VF_REPORT/index.html Arquivo html com a compilação dos resultados do fastp e do snpEff.

Perguntas Frequentes (FQA)

Devo montar os containers a cada análise?

Não, os containers só devem ser reconstruídos caso ocorra alguma atualização na ferramenta.

O ViralFlow retornou um erro devido a falta do "unsquashfs" no diretório "/usr/local/bin/" o que devo fazer?

Um link simbólico para o "unsquashfs" deve ser criado, para isso rode a seguinte linha de comando: sudo ln -s /usr/bin/unsquashfs /usr/local/bin/unsquashfs

Eu devo fornecer o arquivo fasta de adaptadores?

Você deve fornecer o arquivo fasta com os primers de PCR apenas em análises que utilizaram PCR para amplificação do material genético viral antes do sequenciamento.

Minha análise do ViralFlow reportou um erro na etapa de atualização do Pangolin, por que?

Isto pode ocorrer caso a equipe do Pangolin lance uma versão com novas dependências, neste caso, você deve remontar o container do pangolin com a linha: singularity pull docker://staphb/pangolin

Minha instalação deu errado na etapa de montar os containers, por que?

O que pode ter acontecido é que você tenha uma versão do singularity diferente da versão v3.11.4, você pode checar isso com singularity --version. Outro fator que pode ocasionar erros é a sua rede de internet bloquear os dominíos de consulta para construção dos containers.

Instalei a ferramenta, meus arquivos estão todos organizados seguindo o manual, mas as amostras não são encontradas, por que?

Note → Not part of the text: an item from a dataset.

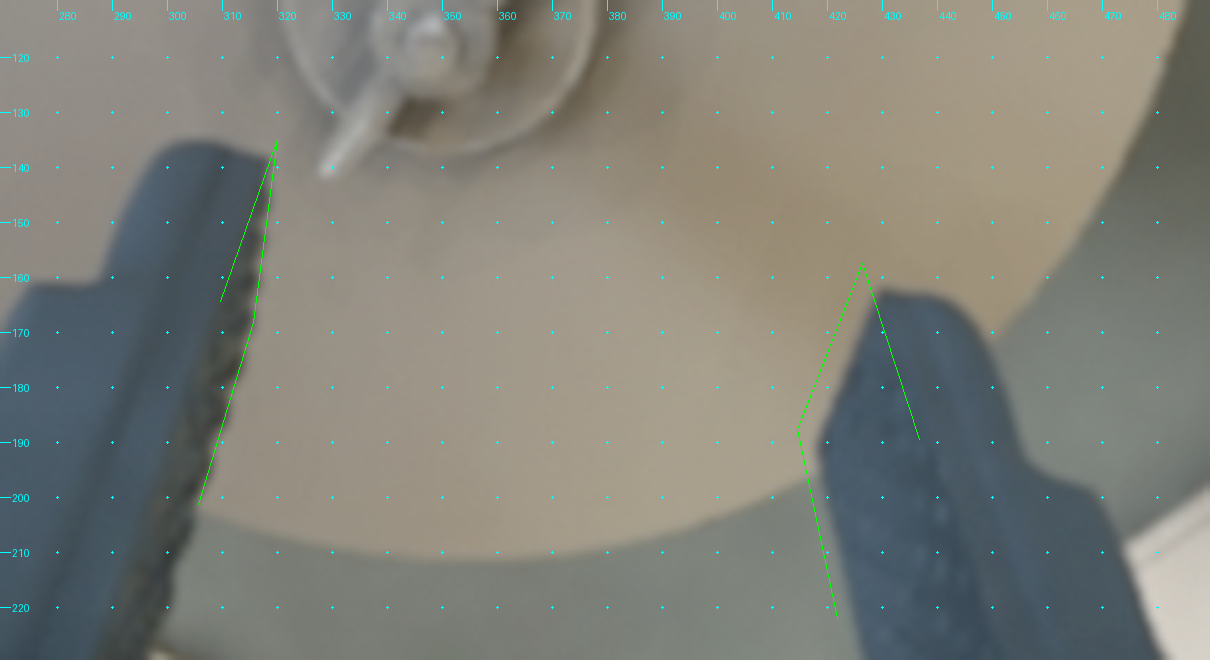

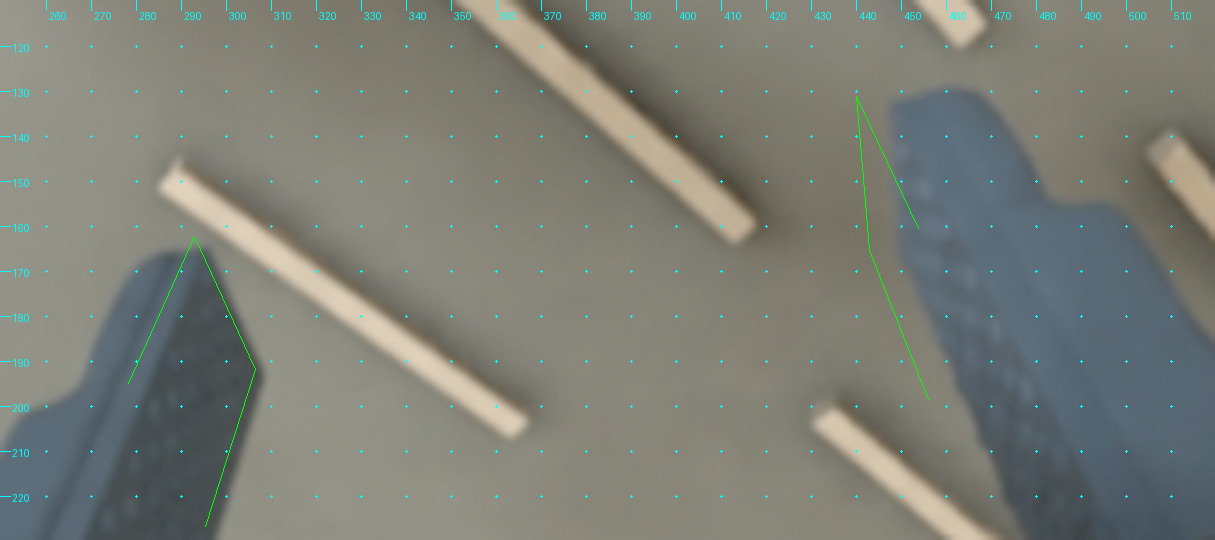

O ViralFlow reconhece amostras pelos sufixos _R1 ou _R2 seguido de .fq.gz ou .fastq.gz, certifique-se que suas amostras seguem o padrão necessário. Exemplos:

  • ART1_R1.fq.gz, ART1_R2.fq.gz será reconhecido como a amostra ART1;
  • ART1_denv_R1.fastq.gz, ART1_denv_R2.fastq.gz será reconhecido como a amostra ART1_denv.

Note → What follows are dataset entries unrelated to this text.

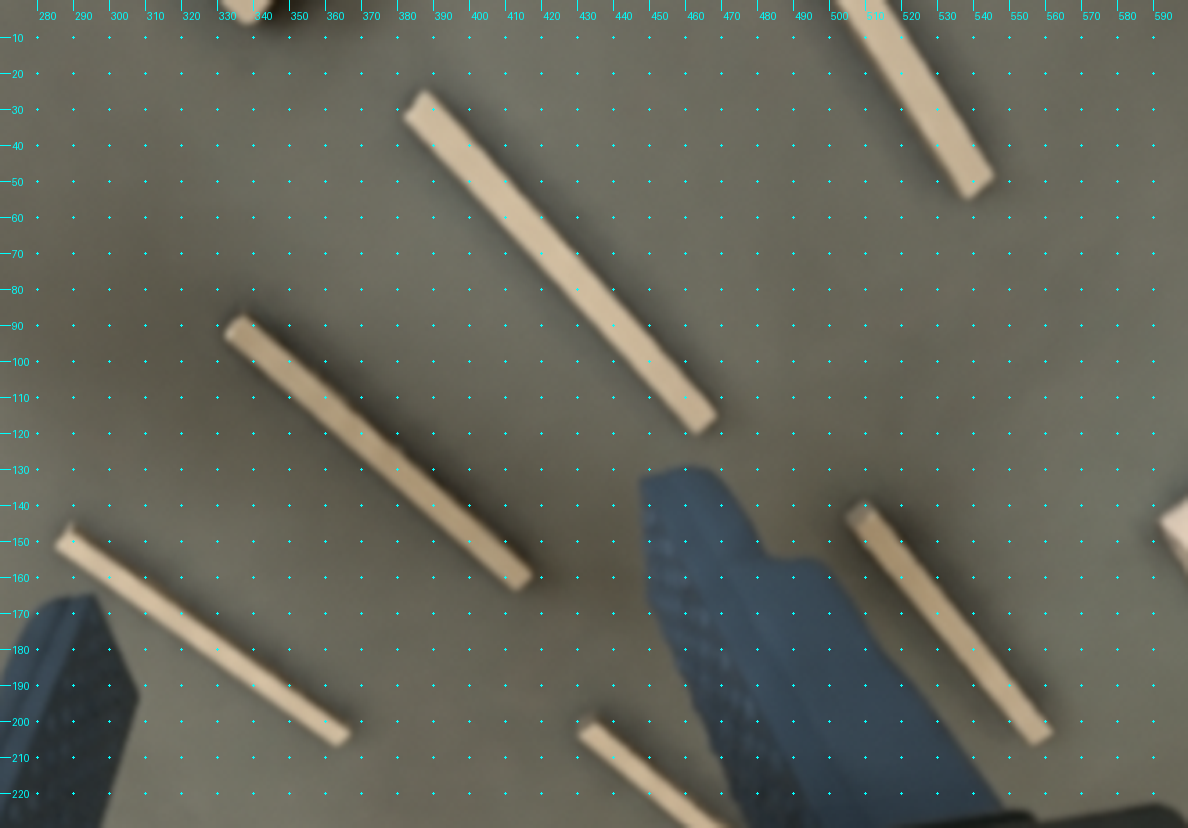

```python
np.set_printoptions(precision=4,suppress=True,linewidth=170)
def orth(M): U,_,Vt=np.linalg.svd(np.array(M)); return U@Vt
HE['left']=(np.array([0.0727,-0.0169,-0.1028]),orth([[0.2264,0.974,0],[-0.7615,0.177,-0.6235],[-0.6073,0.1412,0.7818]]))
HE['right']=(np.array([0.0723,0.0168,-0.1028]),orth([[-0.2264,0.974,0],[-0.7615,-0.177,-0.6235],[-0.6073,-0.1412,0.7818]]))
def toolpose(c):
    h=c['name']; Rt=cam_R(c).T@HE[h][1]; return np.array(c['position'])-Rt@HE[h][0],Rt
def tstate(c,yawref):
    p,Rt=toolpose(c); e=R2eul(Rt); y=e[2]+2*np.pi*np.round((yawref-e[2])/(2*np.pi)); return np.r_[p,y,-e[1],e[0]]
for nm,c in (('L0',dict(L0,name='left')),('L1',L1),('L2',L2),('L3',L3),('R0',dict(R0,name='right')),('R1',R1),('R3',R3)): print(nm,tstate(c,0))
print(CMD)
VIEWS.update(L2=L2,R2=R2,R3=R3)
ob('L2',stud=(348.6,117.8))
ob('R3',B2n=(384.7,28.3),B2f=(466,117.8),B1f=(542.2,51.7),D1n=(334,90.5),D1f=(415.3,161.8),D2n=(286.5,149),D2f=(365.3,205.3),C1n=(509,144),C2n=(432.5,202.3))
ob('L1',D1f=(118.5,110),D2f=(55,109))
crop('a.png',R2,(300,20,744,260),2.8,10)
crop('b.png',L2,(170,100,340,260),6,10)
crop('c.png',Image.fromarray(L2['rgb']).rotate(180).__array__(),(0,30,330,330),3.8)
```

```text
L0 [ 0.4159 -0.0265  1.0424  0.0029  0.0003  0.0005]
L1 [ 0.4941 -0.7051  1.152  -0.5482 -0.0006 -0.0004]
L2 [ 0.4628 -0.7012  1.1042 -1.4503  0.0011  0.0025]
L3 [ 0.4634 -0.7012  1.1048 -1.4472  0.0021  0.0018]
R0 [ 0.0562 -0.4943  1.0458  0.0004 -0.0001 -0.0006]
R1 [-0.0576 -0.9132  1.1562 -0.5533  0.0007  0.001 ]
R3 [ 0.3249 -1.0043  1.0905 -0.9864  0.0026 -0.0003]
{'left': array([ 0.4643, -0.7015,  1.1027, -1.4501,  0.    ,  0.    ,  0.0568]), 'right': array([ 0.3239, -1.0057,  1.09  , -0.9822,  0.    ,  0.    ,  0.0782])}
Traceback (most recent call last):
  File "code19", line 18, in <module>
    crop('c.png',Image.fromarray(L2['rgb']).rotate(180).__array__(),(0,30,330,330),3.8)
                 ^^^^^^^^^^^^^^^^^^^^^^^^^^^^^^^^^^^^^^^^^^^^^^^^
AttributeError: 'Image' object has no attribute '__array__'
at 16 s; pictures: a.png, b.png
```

Posso rodar o ViralFlow no Windows??

Apesar de algumas versões do sistemas Windows integrarem uma interface linux pelo WSL (Windows Subsystem for Linux), nossa equpe de desenvolvimento não testou o ViralFlow nestes ambientes, dessa forma, o usuário é livre para testar o workflow neste tipo de ambiente, porém nossa equipe não dará suporte para erros provenientes desses testes.